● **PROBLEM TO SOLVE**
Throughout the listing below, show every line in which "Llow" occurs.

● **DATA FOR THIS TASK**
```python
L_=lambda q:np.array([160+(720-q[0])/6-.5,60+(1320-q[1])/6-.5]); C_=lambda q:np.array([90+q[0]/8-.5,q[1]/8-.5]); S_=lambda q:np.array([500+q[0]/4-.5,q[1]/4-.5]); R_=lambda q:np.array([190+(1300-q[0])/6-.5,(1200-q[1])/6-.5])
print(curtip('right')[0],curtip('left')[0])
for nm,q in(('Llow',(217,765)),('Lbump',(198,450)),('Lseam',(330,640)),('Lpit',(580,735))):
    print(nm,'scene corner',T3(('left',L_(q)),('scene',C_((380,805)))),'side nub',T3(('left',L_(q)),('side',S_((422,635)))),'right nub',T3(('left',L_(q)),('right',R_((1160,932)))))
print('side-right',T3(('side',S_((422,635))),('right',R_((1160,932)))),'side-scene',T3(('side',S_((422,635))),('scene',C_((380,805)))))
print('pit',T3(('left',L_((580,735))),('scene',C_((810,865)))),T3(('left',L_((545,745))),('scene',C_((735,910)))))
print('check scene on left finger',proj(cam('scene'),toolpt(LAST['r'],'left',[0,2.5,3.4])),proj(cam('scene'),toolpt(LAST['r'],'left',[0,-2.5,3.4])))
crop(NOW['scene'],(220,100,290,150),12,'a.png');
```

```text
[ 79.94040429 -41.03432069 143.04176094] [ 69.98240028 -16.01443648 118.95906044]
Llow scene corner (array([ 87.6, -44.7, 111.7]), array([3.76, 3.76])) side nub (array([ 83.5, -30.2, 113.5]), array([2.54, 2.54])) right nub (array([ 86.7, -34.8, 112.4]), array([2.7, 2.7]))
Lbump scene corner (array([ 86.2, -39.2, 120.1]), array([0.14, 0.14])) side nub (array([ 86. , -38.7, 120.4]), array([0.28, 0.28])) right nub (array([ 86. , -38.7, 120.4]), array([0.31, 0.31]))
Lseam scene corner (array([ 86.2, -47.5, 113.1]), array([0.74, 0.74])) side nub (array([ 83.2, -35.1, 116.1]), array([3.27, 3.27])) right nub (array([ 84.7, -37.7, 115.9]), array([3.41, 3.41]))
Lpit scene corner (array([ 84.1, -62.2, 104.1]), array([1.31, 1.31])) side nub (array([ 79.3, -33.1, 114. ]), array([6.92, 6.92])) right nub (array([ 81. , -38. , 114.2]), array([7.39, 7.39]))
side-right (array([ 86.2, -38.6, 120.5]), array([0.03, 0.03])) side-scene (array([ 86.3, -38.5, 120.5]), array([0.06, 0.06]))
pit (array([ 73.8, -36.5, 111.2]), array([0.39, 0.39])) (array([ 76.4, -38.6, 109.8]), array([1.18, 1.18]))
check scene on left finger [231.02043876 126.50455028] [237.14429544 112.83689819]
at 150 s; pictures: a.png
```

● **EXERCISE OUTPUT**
for nm,q in(('Llow',(217,765)),('Lbump',(198,450)),('Lseam',(330,640)),('Lpit',(580,735))):
Llow scene corner (array([ 87.6, -44.7, 111.7]), array([3.76, 3.76])) side nub (array([ 83.5, -30.2, 113.5]), array([2.54, 2.54])) right nub (array([ 86.7, -34.8, 112.4]), array([2.7, 2.7]))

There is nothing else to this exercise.